A lot of Jews had come to Brooklyn by this time (the 1950s), but the Bobers live in a neighborhood with only a few other Jewish families. The lead robber of their store, Ward Minogue, had targeted their place specifically because they’re Jews, and Frank had gone along with it, repeating Ward’s prejudiced words, “a Jew is a Jew.” Frank doesn’t share Ward’s hostility to Jews, but he’s deep enough in his own quiet antisemitism to go with the flow.

Nevertheless, Morris’s faith fascinates Frank. As the two men get to know one another, Frank asks Morris about his heritage and beliefs and challenges him on his selective approach to Judaism. The grocer keeps his store open on most Jewish holidays and occasionally eats ham. Being kosher is less important to Morris than following the Law, which for him means being honest and treating others with kindness and respect. “If a Jew forgets the Law…he is not a good Jew, and not a good man.”

Frank is particularly curious about the excessive suffering the Jews seem to experience. “Why is it the Jews suffer so damn much, Morris?” Frank asks. “It seems to me that they like to suffer, don’t they?” Morris answers that the Jews suffer because they are Jews: “If you live, you suffer. Some people suffer more, but not because they want. But I think if a Jew don’t suffer for the Law, he will suffer for nothing.”

To this, Frank asks Morris what he suffers for, and Morris says, “I suffer for you” and “you suffer for me.” Frank isn’t satisfied, but this talk with Morris has opened his eyes. He admits to Morris that he didn’t used to have much use for Jews and didn’t understand them. Now that he’s begun to know what they are like, he appreciates their history, their struggles, and who they are. Admittedly, he also wants to date Helen.

Through his own weakness and depravity Frank has greatly suffered and caused tremendous suffering in others. He betrays the Bober’s trust by lying, stealing, and, in a moment of fear and despair, raping Helen. He does all he can to make amends, too much really. Instead of disappearing from their lives, he haunts the store, begging Helen to forgive him and Morris to give him back his job. Understandably, neither one of them wants anything to do with Frank, but when Morris dies of pneumonia, Ida and Helen feel they have no choice but to accept Frank’s help.
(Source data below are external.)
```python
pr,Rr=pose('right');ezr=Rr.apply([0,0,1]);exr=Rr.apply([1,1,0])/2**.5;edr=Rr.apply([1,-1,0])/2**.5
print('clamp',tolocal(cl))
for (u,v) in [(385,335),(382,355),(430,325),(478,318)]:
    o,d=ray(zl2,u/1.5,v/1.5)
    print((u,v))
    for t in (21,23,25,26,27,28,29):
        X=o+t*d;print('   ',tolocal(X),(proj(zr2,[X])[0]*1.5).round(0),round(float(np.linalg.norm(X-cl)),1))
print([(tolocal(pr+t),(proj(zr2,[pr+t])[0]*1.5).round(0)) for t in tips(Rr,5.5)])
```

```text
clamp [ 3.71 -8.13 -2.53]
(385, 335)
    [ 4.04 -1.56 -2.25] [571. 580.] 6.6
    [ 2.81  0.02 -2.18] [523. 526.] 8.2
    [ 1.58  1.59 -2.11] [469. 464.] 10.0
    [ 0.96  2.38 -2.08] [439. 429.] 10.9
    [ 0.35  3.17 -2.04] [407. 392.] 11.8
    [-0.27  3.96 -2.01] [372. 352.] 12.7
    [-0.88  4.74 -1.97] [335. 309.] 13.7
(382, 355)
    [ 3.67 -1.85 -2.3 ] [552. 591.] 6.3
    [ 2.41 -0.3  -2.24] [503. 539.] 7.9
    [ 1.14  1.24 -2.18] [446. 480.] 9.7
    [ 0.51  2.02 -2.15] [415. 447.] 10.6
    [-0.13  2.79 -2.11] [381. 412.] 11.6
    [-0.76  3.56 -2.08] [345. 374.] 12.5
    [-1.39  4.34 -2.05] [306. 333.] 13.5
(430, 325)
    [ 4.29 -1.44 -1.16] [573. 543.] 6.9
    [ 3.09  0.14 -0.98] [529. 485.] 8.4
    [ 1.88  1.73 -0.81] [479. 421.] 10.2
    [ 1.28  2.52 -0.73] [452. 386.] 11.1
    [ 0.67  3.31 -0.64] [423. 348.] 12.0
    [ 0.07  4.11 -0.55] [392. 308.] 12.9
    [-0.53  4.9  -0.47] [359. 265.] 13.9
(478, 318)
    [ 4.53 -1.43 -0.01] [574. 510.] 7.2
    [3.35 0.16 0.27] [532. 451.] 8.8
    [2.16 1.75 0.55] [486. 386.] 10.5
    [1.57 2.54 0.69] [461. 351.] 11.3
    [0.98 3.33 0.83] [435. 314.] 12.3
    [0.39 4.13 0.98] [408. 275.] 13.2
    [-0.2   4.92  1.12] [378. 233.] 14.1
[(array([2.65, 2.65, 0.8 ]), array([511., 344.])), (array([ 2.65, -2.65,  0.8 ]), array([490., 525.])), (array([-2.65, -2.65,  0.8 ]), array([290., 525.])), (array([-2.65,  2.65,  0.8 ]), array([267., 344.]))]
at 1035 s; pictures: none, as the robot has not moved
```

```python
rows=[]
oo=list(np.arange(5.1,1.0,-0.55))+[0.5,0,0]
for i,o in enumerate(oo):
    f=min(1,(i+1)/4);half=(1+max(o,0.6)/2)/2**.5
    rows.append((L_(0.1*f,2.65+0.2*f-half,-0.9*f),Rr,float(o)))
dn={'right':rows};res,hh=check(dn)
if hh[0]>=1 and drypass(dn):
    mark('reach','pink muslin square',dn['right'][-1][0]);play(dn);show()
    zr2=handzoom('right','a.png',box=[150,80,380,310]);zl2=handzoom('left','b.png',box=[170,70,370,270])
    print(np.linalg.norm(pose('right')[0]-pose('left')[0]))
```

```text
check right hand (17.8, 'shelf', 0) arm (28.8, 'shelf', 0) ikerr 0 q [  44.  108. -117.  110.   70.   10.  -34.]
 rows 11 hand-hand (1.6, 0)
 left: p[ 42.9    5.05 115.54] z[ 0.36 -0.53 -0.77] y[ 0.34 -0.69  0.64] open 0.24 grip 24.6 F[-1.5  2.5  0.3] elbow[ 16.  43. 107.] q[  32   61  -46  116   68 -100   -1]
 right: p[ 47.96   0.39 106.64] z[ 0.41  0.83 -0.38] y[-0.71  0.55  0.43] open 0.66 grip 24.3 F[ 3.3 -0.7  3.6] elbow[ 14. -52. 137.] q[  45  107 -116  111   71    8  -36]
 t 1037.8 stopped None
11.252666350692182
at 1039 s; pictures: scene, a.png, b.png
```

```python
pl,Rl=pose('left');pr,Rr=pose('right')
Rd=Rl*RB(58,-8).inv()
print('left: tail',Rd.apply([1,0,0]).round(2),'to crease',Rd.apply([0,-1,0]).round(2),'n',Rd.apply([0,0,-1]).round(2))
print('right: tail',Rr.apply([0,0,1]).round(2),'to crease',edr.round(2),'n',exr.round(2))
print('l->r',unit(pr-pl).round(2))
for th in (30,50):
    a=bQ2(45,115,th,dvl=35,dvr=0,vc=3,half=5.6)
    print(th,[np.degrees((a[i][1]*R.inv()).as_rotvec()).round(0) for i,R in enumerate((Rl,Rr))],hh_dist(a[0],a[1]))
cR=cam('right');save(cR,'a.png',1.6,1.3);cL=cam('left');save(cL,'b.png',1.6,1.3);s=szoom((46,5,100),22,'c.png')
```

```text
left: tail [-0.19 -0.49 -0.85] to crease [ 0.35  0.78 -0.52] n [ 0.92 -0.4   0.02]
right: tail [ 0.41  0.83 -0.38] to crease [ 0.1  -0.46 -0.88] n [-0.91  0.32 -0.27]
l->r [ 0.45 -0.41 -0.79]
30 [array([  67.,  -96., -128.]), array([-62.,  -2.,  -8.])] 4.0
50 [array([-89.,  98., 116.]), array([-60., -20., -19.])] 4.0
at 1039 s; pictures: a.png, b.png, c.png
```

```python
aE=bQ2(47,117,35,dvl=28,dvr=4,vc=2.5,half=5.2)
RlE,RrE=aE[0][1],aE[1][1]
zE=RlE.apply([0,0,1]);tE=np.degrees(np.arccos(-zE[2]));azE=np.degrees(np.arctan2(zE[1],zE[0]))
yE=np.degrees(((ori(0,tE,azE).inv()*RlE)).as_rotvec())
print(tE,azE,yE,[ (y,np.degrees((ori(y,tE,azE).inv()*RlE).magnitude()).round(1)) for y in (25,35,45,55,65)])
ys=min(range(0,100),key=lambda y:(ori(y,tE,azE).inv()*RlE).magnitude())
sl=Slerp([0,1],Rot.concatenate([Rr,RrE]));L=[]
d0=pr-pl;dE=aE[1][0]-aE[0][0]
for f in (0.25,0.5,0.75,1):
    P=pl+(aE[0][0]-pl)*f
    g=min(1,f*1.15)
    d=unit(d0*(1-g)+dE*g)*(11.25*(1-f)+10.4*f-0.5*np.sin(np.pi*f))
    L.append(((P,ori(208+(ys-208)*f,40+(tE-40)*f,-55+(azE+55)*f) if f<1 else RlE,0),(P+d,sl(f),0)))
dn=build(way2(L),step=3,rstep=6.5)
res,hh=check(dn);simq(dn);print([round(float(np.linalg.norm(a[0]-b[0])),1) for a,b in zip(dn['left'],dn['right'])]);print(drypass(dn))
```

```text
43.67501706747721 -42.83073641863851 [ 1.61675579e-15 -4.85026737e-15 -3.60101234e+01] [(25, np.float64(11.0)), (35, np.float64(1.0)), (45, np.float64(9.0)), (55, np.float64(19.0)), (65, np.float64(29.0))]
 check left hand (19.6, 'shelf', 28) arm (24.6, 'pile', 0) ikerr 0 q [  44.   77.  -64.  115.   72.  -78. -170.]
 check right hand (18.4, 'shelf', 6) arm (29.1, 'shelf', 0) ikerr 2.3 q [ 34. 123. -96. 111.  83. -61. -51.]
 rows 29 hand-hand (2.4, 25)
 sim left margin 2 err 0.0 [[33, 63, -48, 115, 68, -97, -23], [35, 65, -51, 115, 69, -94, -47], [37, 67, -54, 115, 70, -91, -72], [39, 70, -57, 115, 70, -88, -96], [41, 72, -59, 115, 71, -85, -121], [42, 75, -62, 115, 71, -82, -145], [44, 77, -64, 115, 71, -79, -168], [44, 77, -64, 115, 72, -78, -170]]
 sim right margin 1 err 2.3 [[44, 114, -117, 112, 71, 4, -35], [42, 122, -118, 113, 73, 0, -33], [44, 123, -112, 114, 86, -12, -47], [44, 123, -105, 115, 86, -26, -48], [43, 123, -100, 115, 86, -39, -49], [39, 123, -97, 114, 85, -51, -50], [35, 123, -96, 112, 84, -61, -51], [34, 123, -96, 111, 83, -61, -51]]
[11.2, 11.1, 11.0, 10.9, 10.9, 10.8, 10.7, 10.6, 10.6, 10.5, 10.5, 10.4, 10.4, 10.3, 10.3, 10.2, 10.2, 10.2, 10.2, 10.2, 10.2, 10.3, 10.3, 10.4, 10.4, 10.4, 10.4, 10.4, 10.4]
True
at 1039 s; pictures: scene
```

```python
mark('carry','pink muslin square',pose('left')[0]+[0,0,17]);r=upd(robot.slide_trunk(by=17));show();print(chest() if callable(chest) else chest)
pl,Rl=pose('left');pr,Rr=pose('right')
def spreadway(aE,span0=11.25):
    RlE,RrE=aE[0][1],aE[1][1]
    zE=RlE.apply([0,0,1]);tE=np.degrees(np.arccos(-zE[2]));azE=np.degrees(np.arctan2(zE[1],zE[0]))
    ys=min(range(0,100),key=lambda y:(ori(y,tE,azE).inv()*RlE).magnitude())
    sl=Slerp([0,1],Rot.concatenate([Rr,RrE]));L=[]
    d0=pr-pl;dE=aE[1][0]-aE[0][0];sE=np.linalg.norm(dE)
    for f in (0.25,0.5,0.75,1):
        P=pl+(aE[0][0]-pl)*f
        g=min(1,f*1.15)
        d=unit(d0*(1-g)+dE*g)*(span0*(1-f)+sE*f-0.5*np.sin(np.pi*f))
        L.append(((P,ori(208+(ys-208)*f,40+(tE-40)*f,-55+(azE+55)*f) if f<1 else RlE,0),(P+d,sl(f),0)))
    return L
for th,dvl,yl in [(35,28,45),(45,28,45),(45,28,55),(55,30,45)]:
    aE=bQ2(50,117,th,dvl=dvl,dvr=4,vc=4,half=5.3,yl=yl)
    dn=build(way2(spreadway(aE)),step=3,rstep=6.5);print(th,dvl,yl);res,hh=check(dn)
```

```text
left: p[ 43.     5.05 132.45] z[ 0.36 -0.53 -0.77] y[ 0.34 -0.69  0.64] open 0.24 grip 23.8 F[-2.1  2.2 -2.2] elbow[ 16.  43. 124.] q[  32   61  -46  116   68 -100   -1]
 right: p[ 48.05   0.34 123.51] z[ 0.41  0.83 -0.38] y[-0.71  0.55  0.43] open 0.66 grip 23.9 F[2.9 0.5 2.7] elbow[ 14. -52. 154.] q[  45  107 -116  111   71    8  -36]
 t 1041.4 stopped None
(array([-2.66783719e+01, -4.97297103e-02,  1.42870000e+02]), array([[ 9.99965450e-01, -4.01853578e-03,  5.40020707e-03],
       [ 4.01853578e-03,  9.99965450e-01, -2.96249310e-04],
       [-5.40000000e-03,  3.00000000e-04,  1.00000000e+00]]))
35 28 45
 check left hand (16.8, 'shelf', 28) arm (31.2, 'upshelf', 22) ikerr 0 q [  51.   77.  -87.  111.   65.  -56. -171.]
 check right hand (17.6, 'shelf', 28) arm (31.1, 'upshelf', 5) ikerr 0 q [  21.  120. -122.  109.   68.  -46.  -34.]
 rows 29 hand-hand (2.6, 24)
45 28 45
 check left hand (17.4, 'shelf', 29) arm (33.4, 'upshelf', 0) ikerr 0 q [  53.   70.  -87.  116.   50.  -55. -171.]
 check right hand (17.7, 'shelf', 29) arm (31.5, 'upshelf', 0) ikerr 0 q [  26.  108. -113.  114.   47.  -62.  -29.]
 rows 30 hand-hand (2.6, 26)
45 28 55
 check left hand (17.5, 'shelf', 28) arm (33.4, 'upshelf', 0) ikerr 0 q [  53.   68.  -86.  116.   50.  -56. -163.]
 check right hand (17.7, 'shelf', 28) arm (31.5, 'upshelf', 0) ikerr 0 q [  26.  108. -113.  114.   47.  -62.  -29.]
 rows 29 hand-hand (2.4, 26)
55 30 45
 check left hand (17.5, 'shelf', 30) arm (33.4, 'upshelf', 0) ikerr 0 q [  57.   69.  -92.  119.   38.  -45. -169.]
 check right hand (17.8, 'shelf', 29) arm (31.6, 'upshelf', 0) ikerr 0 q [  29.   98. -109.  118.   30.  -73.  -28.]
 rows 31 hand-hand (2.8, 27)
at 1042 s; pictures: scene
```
Without him, they’re ruined and homeless. With him, they can get by. Their poverty gives them no choice.

Wanted or not, Frank now belongs with them. Their suffering is his and his suffering is theirs. He takes a separate night job to help pay the bills and cover the costs necessary for Helen to return to college. Despite Frank’s attempts to improve business, the customers don’t come. Frank takes to reading the Bible as a way to keep away his anxiety, and “he sometimes thought there were parts of it he could have written himself.” As if to completely share their place in the world, Frank converts to their faith. He has himself circumcised at the hospital, the pain enraging and inspiring him, and after Passover becomes a Jew.

His conversion has little to do with theology or even belief in God. Judaism appeals to Frank not because it explains human suffering to him, but because it gives him a way to suffer meaningfully for the people he cares about. As a Jew, striving to follow the Law as Morris had done, Frank knows that he will continue to suffer, but he hopes that his suffering will mean something more than his weakness of will. It will enrage him still, yes, but it will inspire him as well. He can’t make sense of suffering, but as a Jew he has a way to make sense out of it, a way to accept and embrace suffering with a nerve akin to that of St. Francis. His conversion isn’t a cure, but it’s a way forward, a strong sense of purpose, a chance for greatness, and that’s enough for Frank.